The other problem is simply about trying to write well, clearly and for an audience beyond the specialist one. It is not just a matter of academics not being able to write well. No. It’s much worse than that. Many academics revel in obscurity. The system encourages it. The more obscure the better. If something is popular, if you sell books, you are frowned upon. You are seen as unserious, as “dumbing down” in some way. This snob-culture is everywhere in academia, despite “impact.” Selling books is seen as a bad thing, in itself! The same goes for disciplines. Academics are usually anxious to build boundaries—”

I’m a historian, I’m an anthropologist, I’m a literature specialist.” This turf-marking is another way of excluding all but a small sect of specialists. Exclusionary languages are created to justify your own existence. So, academics have much to learn from journalists . . . but journalists also have much to learn from academics.
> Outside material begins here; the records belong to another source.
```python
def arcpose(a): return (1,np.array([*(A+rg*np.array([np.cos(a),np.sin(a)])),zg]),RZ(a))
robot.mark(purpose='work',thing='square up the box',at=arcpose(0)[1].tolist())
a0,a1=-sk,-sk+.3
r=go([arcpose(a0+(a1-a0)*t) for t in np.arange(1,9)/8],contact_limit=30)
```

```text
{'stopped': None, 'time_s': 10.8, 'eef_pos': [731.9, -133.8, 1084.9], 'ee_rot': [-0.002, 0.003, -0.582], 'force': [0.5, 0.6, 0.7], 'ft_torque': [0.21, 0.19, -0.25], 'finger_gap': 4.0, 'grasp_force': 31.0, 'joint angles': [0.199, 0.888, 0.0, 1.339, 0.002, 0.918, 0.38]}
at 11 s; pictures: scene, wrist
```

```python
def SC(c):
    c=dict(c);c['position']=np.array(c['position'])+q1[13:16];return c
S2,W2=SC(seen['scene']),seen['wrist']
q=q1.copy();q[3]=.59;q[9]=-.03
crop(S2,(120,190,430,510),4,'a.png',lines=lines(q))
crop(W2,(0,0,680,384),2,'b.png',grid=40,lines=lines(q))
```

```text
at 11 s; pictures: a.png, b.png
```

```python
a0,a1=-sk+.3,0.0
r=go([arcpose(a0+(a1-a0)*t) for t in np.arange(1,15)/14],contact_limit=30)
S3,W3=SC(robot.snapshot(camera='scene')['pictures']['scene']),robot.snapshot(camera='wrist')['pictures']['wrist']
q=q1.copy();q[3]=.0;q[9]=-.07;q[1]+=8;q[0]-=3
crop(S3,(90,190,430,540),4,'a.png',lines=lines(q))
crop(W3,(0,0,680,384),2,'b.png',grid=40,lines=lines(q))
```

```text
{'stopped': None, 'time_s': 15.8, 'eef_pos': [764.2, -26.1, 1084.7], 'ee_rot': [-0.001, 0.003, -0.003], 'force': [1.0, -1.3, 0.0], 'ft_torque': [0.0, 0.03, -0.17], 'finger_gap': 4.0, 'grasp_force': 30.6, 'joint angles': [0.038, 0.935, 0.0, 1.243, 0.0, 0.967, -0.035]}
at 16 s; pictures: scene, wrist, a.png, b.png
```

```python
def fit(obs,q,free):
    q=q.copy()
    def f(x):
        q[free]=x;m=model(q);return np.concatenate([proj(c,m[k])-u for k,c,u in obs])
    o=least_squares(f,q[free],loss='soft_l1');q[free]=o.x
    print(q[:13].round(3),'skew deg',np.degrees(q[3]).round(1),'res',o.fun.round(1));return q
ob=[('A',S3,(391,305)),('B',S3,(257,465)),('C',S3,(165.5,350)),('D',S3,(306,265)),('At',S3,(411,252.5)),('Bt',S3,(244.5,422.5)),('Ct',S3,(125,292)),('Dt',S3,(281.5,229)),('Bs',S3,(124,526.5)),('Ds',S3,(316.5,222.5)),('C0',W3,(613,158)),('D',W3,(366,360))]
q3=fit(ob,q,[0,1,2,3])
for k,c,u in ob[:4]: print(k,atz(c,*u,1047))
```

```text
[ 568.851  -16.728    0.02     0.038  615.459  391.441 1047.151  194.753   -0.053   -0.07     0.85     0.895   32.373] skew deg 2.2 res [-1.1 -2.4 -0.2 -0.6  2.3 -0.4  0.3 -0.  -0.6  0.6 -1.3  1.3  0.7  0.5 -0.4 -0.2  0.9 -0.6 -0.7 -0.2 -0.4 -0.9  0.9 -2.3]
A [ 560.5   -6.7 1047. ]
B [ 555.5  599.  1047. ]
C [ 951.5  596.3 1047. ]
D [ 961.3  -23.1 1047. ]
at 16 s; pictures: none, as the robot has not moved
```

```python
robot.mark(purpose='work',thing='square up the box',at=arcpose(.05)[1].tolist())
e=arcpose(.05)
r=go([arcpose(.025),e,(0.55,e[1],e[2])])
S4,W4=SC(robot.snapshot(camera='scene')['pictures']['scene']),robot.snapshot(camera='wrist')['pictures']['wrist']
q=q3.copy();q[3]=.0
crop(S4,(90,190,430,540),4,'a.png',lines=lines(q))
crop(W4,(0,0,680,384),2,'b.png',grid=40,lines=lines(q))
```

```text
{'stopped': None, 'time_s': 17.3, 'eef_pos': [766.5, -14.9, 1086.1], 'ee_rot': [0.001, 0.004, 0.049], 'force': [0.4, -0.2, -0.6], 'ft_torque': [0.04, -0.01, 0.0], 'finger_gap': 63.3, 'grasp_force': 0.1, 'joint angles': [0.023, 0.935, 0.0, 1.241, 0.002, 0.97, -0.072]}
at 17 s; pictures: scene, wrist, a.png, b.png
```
Finally, there is the question, which Peter raises, of plagiarism—of the theft of ideas and research. This problem is on the increase, and I think this increase is partly to do with the rise of new sports writing, as well as what Simon Kuper described as the death of the match report. Readers now all know what has happened in the match. They demand more, these days—history, background, stories. These pieces require research, but few people have the time to do this research. Far too much is being written (usually for free) in far too short a time. What happens is that some journalists go to their bookshelves and pick out some of the juicy quotes and ideas from their books. Say, for example, that you were writing a piece for a magazine about the Lazio team of the 1970s. Let’s say, for example, that the piece in question was almost entirely based on the book Calcio. You haven’t actually copied anything (apart from other people’s quotes, which are also part of the author’s research) but the entire edifice of the article is taken from that book—which cost the author years of work in dusty libraries. Do you even cite that book? No. Not even once. And yet you, the journalist, were paid for that piece. This is wrong, but it happens almost on a daily basis.

Finally, we have had the explosion of social media. Now, I love Twitter. In fact, you could say that I am addicted to it. However, I can see its limitations. It encourages (and almost exalts) short-termism, stupidity and under-researched writing (and comments). Last week someone rejected my considered opinion on Arsene Wenger with a tweet which read “the cunt lives in Italy.” Delightful. But there is simply too much stuff—even when it is good. Every day there are numerous excellent articles about my own little niche world: Italian football. Who can possibly read them all? Enough, already. This is unsustainable. We need a moratorium on articles and more quality control. Stop writing. Get down to the library. That’s my motto.